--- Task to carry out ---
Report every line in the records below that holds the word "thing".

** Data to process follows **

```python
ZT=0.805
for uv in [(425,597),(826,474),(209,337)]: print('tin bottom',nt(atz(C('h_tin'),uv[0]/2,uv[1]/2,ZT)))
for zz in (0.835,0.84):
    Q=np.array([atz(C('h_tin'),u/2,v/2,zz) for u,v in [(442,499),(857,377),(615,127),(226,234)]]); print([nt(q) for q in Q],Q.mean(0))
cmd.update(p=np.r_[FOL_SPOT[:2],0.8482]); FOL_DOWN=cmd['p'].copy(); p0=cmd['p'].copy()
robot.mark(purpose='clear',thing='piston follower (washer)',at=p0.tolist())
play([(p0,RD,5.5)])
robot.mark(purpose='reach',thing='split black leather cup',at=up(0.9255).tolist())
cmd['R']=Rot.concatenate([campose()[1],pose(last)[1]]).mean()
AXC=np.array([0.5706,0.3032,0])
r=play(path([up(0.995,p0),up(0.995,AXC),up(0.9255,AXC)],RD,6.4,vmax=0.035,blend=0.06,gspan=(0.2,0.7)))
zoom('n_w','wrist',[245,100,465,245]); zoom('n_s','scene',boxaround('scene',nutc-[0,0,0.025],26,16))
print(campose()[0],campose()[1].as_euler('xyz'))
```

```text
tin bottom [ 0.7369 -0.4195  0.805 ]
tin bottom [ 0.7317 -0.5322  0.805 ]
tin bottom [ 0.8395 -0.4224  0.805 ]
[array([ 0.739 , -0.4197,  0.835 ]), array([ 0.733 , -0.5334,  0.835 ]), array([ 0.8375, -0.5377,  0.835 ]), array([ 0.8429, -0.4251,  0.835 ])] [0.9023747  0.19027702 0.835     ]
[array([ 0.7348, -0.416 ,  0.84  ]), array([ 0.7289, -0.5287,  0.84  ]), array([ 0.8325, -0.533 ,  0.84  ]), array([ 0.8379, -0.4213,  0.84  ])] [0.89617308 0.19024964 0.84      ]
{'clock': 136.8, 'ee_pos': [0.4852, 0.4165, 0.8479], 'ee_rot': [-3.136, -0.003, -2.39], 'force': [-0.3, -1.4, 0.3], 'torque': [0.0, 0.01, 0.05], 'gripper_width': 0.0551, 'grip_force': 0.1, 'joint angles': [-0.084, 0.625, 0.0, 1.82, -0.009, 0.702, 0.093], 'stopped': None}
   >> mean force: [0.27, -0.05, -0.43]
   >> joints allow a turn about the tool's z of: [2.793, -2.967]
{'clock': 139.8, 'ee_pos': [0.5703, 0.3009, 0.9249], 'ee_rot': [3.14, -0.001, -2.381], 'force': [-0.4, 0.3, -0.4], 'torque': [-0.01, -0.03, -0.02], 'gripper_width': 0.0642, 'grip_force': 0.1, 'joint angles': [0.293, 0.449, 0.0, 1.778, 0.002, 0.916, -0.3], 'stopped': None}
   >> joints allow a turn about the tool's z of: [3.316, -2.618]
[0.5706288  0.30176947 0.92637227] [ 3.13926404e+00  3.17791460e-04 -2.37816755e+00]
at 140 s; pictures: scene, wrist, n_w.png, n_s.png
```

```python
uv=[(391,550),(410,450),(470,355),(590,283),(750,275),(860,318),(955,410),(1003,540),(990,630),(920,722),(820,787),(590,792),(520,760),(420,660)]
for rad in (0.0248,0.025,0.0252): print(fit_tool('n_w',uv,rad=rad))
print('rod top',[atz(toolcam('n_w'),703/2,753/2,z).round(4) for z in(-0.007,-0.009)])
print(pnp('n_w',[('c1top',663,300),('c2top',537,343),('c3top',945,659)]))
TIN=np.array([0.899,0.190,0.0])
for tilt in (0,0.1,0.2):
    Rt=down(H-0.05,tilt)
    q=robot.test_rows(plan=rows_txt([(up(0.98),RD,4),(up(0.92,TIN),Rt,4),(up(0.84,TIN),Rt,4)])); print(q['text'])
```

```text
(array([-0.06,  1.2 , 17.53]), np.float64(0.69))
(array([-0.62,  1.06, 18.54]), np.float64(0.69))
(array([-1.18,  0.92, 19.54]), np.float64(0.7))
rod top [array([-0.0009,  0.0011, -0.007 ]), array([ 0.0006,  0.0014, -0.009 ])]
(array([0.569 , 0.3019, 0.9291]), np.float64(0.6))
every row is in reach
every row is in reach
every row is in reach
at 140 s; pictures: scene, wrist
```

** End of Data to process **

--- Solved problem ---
robot.mark(purpose='clear',thing='piston follower (washer)',at=p0.tolist())
robot.mark(purpose='reach',thing='split black leather cup',at=up(0.9255).tolist())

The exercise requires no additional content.